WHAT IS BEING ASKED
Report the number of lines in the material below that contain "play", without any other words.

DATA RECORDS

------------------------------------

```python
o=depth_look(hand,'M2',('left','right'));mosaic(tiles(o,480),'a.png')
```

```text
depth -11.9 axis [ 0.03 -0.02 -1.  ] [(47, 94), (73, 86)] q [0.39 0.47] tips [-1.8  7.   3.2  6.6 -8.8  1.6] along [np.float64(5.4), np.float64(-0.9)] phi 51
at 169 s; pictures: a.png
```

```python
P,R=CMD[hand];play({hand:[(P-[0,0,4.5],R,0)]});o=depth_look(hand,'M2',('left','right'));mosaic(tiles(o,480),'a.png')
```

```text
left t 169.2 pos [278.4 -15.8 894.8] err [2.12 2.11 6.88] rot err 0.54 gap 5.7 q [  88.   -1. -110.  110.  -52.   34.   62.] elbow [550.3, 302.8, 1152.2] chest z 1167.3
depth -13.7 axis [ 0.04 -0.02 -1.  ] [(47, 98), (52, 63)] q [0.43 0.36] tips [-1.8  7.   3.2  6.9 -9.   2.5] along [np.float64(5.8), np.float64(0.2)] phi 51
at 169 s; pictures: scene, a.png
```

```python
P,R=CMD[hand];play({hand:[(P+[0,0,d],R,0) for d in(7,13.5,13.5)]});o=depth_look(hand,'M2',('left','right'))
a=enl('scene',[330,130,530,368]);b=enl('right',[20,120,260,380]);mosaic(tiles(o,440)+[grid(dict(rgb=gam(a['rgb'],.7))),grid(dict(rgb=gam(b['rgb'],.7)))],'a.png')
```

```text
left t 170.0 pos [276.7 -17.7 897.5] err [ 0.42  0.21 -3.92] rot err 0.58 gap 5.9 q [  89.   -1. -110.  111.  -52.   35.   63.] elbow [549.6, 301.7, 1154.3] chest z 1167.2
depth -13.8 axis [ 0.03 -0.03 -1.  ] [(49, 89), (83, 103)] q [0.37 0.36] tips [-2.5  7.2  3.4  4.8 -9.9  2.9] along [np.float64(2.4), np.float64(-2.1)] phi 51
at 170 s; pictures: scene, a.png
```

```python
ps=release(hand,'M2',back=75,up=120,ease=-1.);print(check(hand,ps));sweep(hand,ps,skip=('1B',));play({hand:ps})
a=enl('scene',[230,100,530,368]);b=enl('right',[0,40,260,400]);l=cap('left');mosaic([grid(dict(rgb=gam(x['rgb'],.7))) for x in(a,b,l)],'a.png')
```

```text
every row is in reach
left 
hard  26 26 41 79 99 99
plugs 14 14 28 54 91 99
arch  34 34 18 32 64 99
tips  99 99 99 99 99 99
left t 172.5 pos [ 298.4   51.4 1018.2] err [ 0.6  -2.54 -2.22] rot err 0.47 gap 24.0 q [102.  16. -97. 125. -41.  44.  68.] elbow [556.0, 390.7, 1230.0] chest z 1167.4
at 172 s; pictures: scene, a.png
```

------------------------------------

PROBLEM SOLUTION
3